Tak sampai di situ, agar tetap bisa menafkahi karyawannya, ia juga menahan pengeluaran tidak perlu, seperti memperbarui kendaraan untuk kegiatan usaha.
Ketahanan pangan
Meskipun pelaku usaha di rantai pasok ayam pedaging masih bisa bertahan, praktik pembatasan sosial bisa memberi kendala serius pada sektor pertanian dan pasokan pangan. Hal itu diprediksi Organisasi Pangan dan Pertanian (FAO) akan muncul mulai April ini.
Menanggapi perkiraan itu, Ketua Umum Dewan Pimpinan Nasional (DPN) Himpunan Kerukunan Tani Indonesia (HKTI) Fadli Zon berpendapat, pemerintah harus memprioritaskan dana bantuan sekitar Rp 150 triliun untuk pemulihan ekonomi kepada pelaku sektor pangan, termasuk peternak.
”Ketersediaan pangan rakyat Indonesia selama ini disokong oleh 26.125 juta rumah tangga petani. Merekalah yang seharusnya diprioritaskan mendapatkan bantuan stimulus ekonomi, bukannya industri start up atau sektor tersier lainnya," katanya dalam keterangan tertulis.
Ia berpendapat, pemerintah harus melihat pelaku usaha di sektor pertanian, seperti petani, peternak, nelayan, atau pekebun sebagai pelaku ekonomi. Bukan hanya sebagai obyek penerima bantuan sosial, yang hanya perlu ditolong dengan paket sembako.
Dalam catatan HKTI, setidaknya ada delapan jenis pangan yang harus jadi prioritas perhatian pemerintah selama pandemi ini, yaitu beras, jagung, kedelai, bawang putih, ayam ras, telur ayam ras, gula pasir, dan minyak goreng. Perhatian yang diperlukan adalah dengan memperbaiki iklim usaha pertanian.
Fadli pun mencontohkan perdagangan ayam ras yang bermasalah. Sejak 2018, harga daging ayam terus merosot sehingga kadang merugikan peternak yang mengeluarkan biaya produksi lebih dari harga jual ayam.
”Meski saat ini jumlah produksi daging ayam masih mencukupi, apalagi di tengah turunnya permintaan, tetapi jika kondisi ini dibiarkan tanpa intervensi, ke depan kita bisa menghadapi dua krisis sekaligus, yaitu krisis daging ayam dan krisis telur,” ujarnya.

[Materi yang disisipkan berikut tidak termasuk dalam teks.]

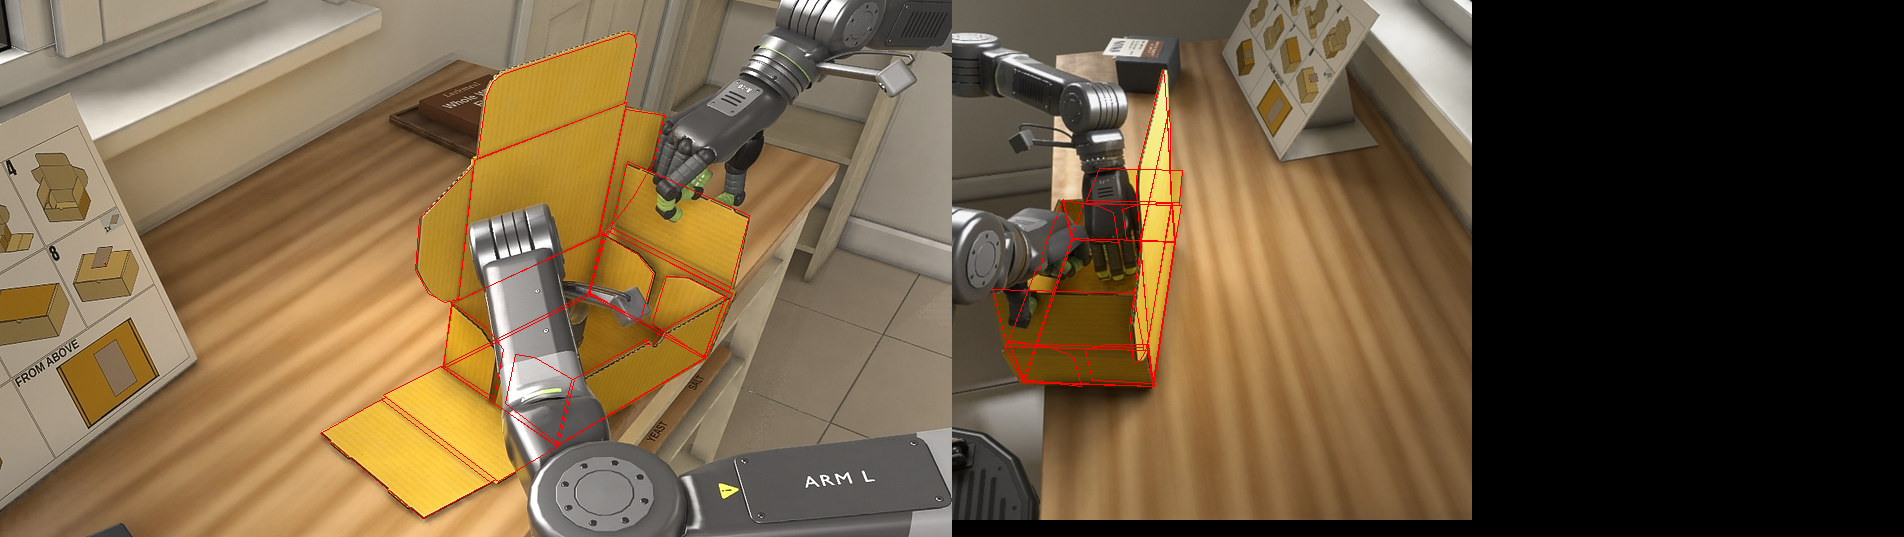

Baca juga: UMKM yang Pantang Menyerah
Saling bantu
Sejauh ini, pemerintah mendorong 22 perusahaan besar untuk membantu peternak mandiri dengan membeli ayam ras dengan harga lebih baik, yakni Rp 15.000 per kg. Sampai 21 April 2020, sebanyak 221.875 ekor ayam dari lima provinsi sudah dibeli oleh 10 perusahaan.
Tidak berhenti di situ, Direktur Jenderal Peternakan dan Kesehatan Hewan Kementerian Pertanian I Ketut Diarmita, dalam keterangan pers hari ini, mengatakan, pemerintah juga mendorong penyerapan ayam ras peternak mandiri oleh badan usaha milik negara (BUMN).
”Sampai hari ini, sepuluh perusahaan telah melakukan pembelian ayam ras. Hasilnya mencapai 5,39 persen dari target 4.119.000 ekor,” ujarnya di Jakarta.
Intervensi pemerintah untuk mendorong penyerapan ayam ras oleh perusahaan besar, yang menernakkan ayam sekaligus memproduksi makanan olahan (integrator), diapresiasi peternak mandiri. Namun, peternak seperti Agus, yang mendapat penawaran tersebut, memilih memberikan kesempatan itu kepada peternak lain yang lebih membutuhkan.
”Kami dengan sekuat tenaga masih mampu berjuang sendiri. Biar teman-teman lain yang lebih membutuhkan yang mendapat kesempatan itu,” ujarnya.
Bagi Agus dan Guntaryadi, mereka harus saling membantu agar roda usaha tetap berputar untuk menggerakkan rantai pasok ayam. Sementara itu, mereka terus berharap agar pandemi bermata elang ini tidak jadi menyambar ayam mereka yang ditambat.